Here, in 1908, is one of the seeds of Six Characters in Search of an Author, the play that took European theatre by storm by insinuating that theatre was an ‘impossible art’. These ideas could be seen as the bitter notions of a man frustrated by his lack of success in the theatre. However, unbeknownst to Pirandello at the time, those very ideas were to be at the heart of theatrical debate in Europe, finding echoes in Strindberg, Craig and the French Symbolists, and were to challenge the prevailing mode of naturalism. Mallarmé, Maeterlinck, Lugné-Poe and Jarry all made statements indicating that for them theatre held within itself an insoluble contradiction.12

   Pirandello’s notion of the actor doomed to failure because no human being can produce exactly the image of the character sprung from the author’s mind is a naturalistic concept and recalls the French theatre practitioner André Antoine’s quip that the dramatic action is interrupted each time the actor is visible behind the character. For all Pirandello’s utterances about the uniqueness of the character, however, it is clear from his working practices that he wrote plays for specific actors, notably Ruggero Ruggeri and Marta Abba, ‘borrowed’ speeches from characters of previous plays and interchanged speeches between the characters in individual plays. Pirandello’s method of creating characters left visible the process of construction: a form of montage, a collection of parts that could be put together or dismantled at will. Though he clung to his provocative ideas about the impossibility of true mimesis, repeating them in an interview published in 1925 in Paris when his company was performing there,13 his experience as a playwright and man of the theatre prompted different approaches to his work. These were also influenced by the presence in the Teatro d’Arte of Marta Abba, who took the leading roles and for whom Pirandello wrote a number of plays. In Marta Abba, Pirandello found the actor best able to produce on stage the effects he wanted: the impression of a suffering puppet, a being of passionate intensity whose actions and speech delivery were fragmented and staccato.
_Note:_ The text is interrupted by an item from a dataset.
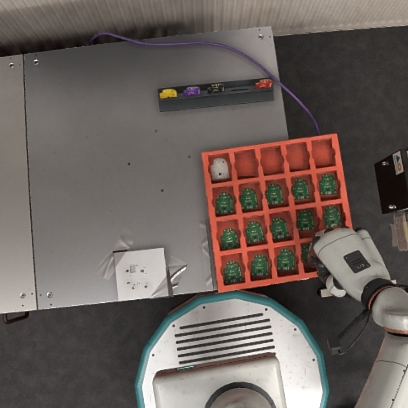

Claudio Vicentini posits that at this stage of his thinking and theatrical practice, Pirandello thought actors should not aim to represent the character, nor try to be the character; rather, they should make themselves available to the character, attracting the character to themselves.14

   A hint of this is caught in Six Characters in Search of an Author, when the Stepdaughter encourages the Mother to scream, but is best seen in Sampognetta’s ‘death scene’ in Questa sera si recita a soggetto (Tonight We Improvise), the third play in Pirandello’s theatre trilogy (the second was Ciascuno a suo modo (Each in His Own Way). During an ‘improvisation’ (fully scripted by Pirandello), the Comic Actor, given the role of Sampognetta, finds himself unable to act out a good death scene. He cannot get the mood right, no one responded to his cue, and as a comic actor, he has no training to do a death from cold. So why don’t they cut the build-up to his death? He lies down on the sofa and declares, ‘I’m dead!’ The Director interposes; the Comic Actor begins to justify himself, describing how he had constructed the scene, explaining his character and his reactions to members of his family and to the director, working himself into the situation to the extent that he defends himself as if he were being contradicted; inserting the actions, smearing blood on his face from his wounds, trying out his last fluttering whistle (for which he was known), and finally, with one arm round the Singer’s neck and the other round that of the Client, he lets his head drop and falls on the ground. The Singer cries out ‘Oh God, he’s dead, he’s dead!’ and his daughter throws herself on to her father crying ‘Daddy, daddy, oh my daddy’ and bursts into real tears. The character has taken possession of the actor, who makes himself available by creating space within himself for the character’s presence.